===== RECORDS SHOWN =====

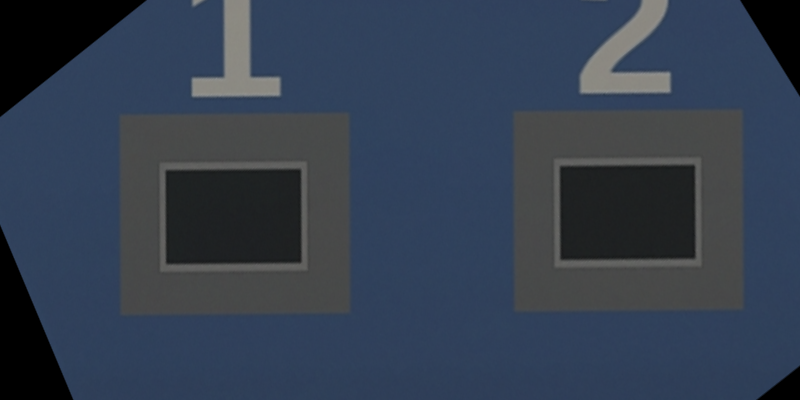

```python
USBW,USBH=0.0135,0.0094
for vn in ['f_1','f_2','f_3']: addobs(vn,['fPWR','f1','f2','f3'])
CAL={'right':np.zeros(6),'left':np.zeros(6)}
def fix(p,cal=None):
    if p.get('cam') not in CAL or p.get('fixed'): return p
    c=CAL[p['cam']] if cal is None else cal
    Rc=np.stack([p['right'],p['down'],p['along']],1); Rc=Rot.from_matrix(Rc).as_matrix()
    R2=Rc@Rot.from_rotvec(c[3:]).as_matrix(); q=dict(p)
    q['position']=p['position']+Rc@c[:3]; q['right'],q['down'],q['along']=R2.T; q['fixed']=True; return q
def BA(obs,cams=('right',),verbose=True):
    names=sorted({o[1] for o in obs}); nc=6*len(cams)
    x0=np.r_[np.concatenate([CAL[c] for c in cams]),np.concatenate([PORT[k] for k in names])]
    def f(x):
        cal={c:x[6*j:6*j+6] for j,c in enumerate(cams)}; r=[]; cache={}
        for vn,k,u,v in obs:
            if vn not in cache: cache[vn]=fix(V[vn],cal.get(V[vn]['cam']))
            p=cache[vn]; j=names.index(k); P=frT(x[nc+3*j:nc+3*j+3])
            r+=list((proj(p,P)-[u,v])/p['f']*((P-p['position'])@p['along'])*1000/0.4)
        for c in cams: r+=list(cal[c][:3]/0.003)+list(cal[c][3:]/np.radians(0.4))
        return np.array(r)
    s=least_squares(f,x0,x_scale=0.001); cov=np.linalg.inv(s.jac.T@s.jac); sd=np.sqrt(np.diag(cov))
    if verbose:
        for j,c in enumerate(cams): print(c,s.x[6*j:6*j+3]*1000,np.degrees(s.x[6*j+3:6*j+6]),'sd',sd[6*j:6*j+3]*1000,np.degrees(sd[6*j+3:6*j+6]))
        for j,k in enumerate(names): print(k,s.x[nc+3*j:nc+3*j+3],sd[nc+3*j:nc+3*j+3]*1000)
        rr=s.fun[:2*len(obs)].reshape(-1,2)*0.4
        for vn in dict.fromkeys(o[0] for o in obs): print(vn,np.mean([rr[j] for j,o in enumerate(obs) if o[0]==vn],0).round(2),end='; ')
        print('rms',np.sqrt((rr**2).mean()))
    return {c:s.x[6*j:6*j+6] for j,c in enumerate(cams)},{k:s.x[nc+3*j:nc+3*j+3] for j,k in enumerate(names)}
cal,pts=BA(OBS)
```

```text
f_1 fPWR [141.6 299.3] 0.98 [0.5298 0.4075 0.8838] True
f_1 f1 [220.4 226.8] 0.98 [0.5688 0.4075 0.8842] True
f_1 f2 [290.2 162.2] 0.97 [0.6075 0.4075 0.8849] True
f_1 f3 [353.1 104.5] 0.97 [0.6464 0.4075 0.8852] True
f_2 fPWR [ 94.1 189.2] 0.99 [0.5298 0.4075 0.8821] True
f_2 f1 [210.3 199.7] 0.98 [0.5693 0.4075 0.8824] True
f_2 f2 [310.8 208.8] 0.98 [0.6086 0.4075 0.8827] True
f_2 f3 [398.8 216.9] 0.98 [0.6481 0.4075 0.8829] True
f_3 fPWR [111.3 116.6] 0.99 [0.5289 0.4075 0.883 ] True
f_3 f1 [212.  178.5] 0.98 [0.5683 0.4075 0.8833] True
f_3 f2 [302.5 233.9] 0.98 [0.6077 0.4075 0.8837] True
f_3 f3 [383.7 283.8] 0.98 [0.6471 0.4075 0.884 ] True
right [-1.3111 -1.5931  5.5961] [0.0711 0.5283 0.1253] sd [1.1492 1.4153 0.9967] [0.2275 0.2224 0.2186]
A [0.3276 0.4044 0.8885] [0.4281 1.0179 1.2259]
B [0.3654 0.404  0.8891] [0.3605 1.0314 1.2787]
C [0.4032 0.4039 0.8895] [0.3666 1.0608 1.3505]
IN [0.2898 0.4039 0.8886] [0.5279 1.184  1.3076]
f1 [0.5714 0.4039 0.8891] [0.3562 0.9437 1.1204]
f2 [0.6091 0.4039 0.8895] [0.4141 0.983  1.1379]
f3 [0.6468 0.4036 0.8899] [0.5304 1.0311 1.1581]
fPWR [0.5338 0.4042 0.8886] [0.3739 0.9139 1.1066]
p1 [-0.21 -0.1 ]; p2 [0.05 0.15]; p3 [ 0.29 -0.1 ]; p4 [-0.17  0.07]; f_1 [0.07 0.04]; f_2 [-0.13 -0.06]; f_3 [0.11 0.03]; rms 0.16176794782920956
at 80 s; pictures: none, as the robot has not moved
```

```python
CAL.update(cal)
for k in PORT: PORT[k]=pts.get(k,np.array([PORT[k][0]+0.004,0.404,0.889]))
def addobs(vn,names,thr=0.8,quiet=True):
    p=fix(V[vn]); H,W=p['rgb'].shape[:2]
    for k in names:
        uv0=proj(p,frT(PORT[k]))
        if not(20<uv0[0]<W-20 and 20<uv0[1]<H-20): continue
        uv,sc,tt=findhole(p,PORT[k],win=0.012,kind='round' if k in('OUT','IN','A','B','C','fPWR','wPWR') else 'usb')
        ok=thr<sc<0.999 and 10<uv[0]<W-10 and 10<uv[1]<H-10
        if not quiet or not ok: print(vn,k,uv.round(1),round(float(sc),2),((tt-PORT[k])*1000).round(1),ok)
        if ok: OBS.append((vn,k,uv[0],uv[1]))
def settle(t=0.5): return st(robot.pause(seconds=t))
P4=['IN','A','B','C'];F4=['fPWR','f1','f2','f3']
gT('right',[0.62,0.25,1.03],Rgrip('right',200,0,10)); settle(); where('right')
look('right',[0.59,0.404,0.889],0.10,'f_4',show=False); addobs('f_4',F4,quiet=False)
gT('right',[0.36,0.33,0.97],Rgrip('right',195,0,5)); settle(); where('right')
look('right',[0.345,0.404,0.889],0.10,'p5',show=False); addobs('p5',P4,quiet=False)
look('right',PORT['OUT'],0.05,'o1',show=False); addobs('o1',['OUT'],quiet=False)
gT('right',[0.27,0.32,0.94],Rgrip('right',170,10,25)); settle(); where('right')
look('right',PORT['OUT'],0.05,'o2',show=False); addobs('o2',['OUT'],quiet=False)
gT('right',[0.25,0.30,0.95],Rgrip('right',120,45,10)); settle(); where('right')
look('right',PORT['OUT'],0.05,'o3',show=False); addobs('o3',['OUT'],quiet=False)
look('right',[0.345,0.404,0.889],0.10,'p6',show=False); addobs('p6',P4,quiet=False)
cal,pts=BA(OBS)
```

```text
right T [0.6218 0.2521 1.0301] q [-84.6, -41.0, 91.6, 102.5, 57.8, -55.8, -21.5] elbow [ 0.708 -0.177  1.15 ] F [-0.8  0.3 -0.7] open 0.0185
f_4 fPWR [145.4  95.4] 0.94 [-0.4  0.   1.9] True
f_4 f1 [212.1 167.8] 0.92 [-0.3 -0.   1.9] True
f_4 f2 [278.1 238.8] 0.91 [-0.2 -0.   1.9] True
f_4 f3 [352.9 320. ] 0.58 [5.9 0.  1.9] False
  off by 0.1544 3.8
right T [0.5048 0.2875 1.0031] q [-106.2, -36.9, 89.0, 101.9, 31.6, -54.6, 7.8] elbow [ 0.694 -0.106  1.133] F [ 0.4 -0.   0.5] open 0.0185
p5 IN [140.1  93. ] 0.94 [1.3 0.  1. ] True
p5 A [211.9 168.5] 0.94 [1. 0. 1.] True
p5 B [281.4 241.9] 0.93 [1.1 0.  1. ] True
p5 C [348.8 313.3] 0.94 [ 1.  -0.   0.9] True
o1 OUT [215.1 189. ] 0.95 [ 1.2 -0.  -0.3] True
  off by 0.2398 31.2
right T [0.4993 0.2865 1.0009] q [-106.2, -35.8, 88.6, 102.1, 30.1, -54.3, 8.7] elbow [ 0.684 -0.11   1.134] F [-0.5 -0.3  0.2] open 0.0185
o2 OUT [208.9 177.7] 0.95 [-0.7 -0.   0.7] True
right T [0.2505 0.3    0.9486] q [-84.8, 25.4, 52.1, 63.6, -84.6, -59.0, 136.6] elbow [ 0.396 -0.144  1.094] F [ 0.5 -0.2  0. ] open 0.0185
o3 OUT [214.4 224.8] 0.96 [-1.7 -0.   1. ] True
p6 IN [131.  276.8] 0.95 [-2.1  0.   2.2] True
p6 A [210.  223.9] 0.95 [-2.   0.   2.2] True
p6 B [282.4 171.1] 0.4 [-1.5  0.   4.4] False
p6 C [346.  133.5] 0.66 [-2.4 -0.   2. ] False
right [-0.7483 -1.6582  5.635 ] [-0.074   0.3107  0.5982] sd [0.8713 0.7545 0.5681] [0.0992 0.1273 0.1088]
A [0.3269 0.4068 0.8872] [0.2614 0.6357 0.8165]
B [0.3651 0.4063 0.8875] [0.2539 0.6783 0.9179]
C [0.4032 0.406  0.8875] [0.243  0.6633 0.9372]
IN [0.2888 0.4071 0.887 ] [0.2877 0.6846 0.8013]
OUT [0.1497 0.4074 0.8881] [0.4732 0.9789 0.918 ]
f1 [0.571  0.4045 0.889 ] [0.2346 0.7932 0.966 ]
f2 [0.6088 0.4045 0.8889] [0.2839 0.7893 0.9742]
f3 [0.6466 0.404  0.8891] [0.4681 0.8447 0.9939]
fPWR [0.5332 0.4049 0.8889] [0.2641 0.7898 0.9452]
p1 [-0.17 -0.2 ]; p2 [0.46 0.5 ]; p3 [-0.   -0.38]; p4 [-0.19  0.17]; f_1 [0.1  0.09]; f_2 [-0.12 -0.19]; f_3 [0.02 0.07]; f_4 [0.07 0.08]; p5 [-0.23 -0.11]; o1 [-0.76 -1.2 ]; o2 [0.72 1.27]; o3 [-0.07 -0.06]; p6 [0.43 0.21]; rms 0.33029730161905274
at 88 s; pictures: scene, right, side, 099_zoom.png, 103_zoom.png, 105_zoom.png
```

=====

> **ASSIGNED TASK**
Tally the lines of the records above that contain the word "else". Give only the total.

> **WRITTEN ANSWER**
2